Verdi-Sekretär: Die Zeiten, in denen die Beschäftigten verzichtet haben, sind vorbei.

Die Vorgänge bei Reuther lösen bei Verdi-Gewerkschaftssekretär Michael Holdinghausen Kopfschütteln aus: „Seit 2008 sitzt da jetzt der achte oder neunte Geschäftsführer. Unglaublich, wie sich die Leute die Klinke in die Hand geben. Und immer waren es Leute, die kein Interesse am Standort hatten, sondern nur Betriebswirtschaftler, die sich einen Namen machen wollen", sagt er im Gespräch mit der RZ und betont: „Wir hoffen noch, dass mit dem neuen Geschäftsführer (Philipe Langelier, Anm. d. Red.) eine Kehrtwende einsetzt, auch wenn die Mitarbeiter so langsam nicht mehr daran glauben."

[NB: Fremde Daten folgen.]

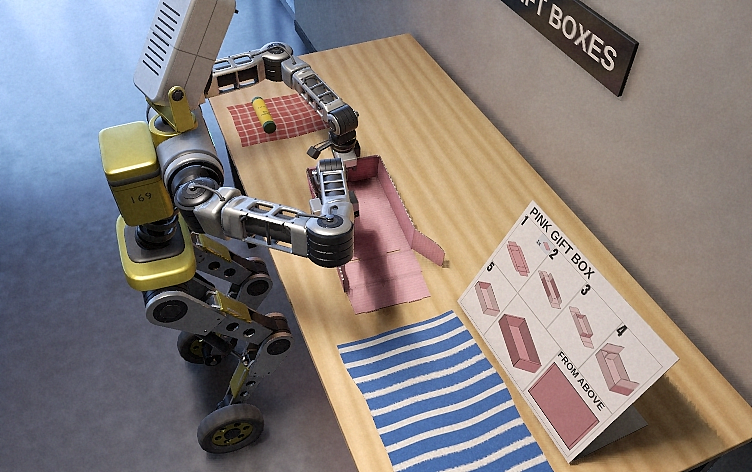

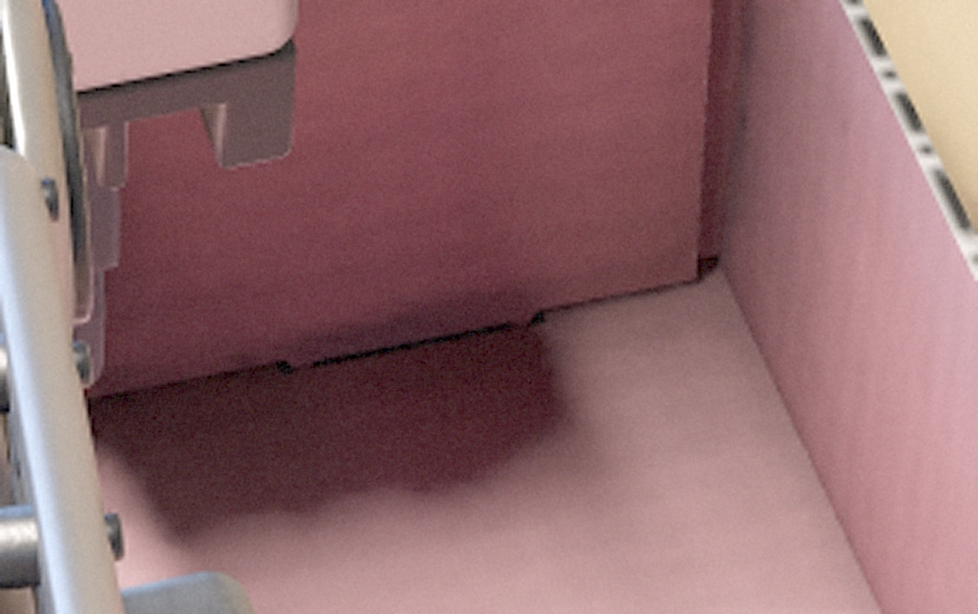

Wie Holdinghausen weiter berichtet, gilt bis Ende des Jahres noch ein Sanierungstarifvertrag bei Reuther, der Kündigungen ausschließt – zumindest solange das Werk nicht ganz zugemacht wird. Dieser sei noch mit dem später auch bei Praktiker und Karstadt tätigen Krisenmanager Thomas Fox ausgehandelt worden. Fox, so macht Holdinghausen Hoffnung, habe auch immer gesagt, dass am Standort Neuwied investiert werden müsste.

Ähnlich wie Betriebsratschef Piero Sabatino unterstreicht auch der Gewerkschaftssekretär, dass die Mitarbeiter ihren Teil zur Stützung des Unternehmens beigetragen haben. „Die Zeiten, in denen die Beschäftigten immer wieder verzichtet haben, sind vorbei", stellt er fest und legt nach: „Es ist der Job der Geschäftsführung, Aufträge heranzuholen. Da sehe ich Handlungsbedarf." Denn die Kunden lobten die Reuther-Produkte.

Grundsätzlich müssten die Angestellten eine Perspektive für den Standort bekommen. „Das Damoklesschwert der Werksschließung muss weg, auch über den Tarifvertrag hinaus", fordert er. Nur so könnte das Unternehmen auch wieder wirklich motivierte Mitarbeiter bekommen.